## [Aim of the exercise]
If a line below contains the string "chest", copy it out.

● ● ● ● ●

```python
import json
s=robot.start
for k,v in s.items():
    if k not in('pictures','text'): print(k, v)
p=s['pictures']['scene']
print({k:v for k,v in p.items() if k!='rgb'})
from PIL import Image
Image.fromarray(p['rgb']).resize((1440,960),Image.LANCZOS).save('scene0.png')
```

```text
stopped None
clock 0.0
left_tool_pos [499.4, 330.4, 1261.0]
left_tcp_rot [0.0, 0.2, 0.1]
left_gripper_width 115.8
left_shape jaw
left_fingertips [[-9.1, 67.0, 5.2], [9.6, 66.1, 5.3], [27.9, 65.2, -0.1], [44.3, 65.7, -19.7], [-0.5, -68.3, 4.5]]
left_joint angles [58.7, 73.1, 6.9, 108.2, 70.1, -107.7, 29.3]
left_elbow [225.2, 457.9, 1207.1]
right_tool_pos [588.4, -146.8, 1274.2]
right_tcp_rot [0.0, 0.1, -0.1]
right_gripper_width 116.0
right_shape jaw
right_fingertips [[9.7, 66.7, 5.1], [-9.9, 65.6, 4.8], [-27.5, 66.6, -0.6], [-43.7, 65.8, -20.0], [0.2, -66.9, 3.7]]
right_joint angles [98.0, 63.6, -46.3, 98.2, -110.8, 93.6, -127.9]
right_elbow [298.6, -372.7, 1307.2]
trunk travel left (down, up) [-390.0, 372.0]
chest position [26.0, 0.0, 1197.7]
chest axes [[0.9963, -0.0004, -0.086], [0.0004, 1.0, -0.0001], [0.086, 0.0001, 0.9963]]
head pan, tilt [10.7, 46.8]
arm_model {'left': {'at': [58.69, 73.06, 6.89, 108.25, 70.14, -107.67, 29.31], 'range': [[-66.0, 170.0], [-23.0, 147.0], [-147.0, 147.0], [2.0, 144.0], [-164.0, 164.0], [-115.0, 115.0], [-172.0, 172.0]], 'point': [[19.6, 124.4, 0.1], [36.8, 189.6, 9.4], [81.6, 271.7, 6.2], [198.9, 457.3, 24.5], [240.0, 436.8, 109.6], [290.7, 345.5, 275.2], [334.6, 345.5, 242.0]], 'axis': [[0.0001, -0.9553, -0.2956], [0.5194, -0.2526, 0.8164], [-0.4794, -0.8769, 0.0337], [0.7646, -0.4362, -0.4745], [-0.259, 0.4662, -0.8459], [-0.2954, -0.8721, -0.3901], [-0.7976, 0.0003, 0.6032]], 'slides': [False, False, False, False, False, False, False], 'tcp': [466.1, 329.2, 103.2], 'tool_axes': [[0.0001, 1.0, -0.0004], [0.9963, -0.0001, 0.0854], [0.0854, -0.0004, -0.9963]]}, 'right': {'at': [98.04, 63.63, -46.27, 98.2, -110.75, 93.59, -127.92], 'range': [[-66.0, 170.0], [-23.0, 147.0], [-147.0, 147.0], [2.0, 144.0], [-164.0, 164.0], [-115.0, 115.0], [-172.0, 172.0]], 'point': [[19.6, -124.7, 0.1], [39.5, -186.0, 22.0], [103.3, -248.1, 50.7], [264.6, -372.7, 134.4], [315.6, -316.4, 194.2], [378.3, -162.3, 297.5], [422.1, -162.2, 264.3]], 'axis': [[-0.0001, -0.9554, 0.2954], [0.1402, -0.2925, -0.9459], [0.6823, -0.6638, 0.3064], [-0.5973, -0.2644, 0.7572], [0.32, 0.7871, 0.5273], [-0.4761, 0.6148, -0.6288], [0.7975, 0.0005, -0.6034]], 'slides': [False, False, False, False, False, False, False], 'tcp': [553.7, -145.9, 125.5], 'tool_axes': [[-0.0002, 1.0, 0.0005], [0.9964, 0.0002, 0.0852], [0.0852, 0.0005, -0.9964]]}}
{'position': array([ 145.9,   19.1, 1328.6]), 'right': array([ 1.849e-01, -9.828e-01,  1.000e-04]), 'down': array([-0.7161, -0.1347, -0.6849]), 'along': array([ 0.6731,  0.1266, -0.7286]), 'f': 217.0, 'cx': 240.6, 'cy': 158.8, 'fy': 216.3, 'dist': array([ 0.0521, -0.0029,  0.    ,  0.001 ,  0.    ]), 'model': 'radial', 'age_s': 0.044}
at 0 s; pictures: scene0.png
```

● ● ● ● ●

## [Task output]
chest position [26.0, 0.0, 1197.7]
chest axes [[0.9963, -0.0004, -0.086], [0.0004, 1.0, -0.0001], [0.086, 0.0001, 0.9963]]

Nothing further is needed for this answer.